A diagnostic model based on these four genes accurately identified IPF patients from healthy controls in the first dataset. When tested in a second, independent dataset (GSE38958), which comprised 70 people with IPF and 45 healthy controls, the model showed more modest diagnostic performance.
Further analyses showed that IL4, NBEA, and GATA2 were associated with higher levels of dendritic cells and lower levels of follicular helper T cells, immune cells involved in regulating inflammation and previously linked to immune dysregulation in IPF. PLXND1 showed the opposite pattern and was positively correlated with monocytes, immune cells previously associated with IPF severity.
“Therefore, it is hypothesized that IL4, GATA2, NBEA, and PLXND1 may influence IPF development by regulating these immune cell populations,” the team wrote.
Findings tested in IPF patients and healthy volunteers
To confirm their findings, the team measured gene activity levels directly in blood samples from people with IPF and healthy volunteers. The results showed that IL4 and NBEA levels were significantly reduced, while PLXND1 levels were significantly increased, in people with IPF. GATA2 showed a similar trend but did not reach statistical significance, which the researchers attributed to the small sample size.
Finally, computer-based analyses identified several existing drugs — including fasudil, a medication approved in Japan to treat abnormal narrowing of blood vessels in the brain — as potential modulators of the identified genes, raising the possibility of future drug repurposing.

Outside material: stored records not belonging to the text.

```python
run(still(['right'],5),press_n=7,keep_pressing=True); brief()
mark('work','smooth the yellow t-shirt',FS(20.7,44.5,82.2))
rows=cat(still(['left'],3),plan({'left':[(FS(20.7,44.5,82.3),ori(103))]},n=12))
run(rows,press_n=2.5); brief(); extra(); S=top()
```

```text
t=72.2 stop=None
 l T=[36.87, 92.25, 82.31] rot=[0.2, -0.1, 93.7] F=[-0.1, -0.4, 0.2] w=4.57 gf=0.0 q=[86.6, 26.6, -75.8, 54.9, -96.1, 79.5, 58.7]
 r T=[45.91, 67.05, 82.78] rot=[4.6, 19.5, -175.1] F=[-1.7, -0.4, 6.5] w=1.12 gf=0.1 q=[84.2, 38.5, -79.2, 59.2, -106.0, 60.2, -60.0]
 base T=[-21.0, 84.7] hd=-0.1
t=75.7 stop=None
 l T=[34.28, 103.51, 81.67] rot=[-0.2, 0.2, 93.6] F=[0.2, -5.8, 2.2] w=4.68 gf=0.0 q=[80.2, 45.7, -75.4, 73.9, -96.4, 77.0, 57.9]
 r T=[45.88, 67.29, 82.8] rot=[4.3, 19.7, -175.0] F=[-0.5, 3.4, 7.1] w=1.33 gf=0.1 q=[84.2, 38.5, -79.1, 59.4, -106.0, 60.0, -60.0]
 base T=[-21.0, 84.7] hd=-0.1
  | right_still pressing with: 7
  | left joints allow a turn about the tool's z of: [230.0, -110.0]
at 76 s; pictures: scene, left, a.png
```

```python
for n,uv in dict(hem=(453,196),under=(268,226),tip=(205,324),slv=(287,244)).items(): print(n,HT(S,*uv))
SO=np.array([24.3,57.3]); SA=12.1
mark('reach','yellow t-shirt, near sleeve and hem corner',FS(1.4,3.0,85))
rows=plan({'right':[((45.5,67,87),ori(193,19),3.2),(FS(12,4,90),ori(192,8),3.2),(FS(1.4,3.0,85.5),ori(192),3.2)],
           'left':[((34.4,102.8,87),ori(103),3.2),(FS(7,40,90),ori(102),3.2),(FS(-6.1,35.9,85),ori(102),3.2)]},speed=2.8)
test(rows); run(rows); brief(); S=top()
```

“In summary, the identified NPRGs-related biomarkers hold diagnostic potential for IPF, with further research needed to clarify their functional roles and assess their viability as therapeutic targets or as consequences of the fibrotic process,” the researchers concluded, noting that “given the small sample size … and the reliance on correlation analysis, the conclusions require further validation through larger-scale functional studies.”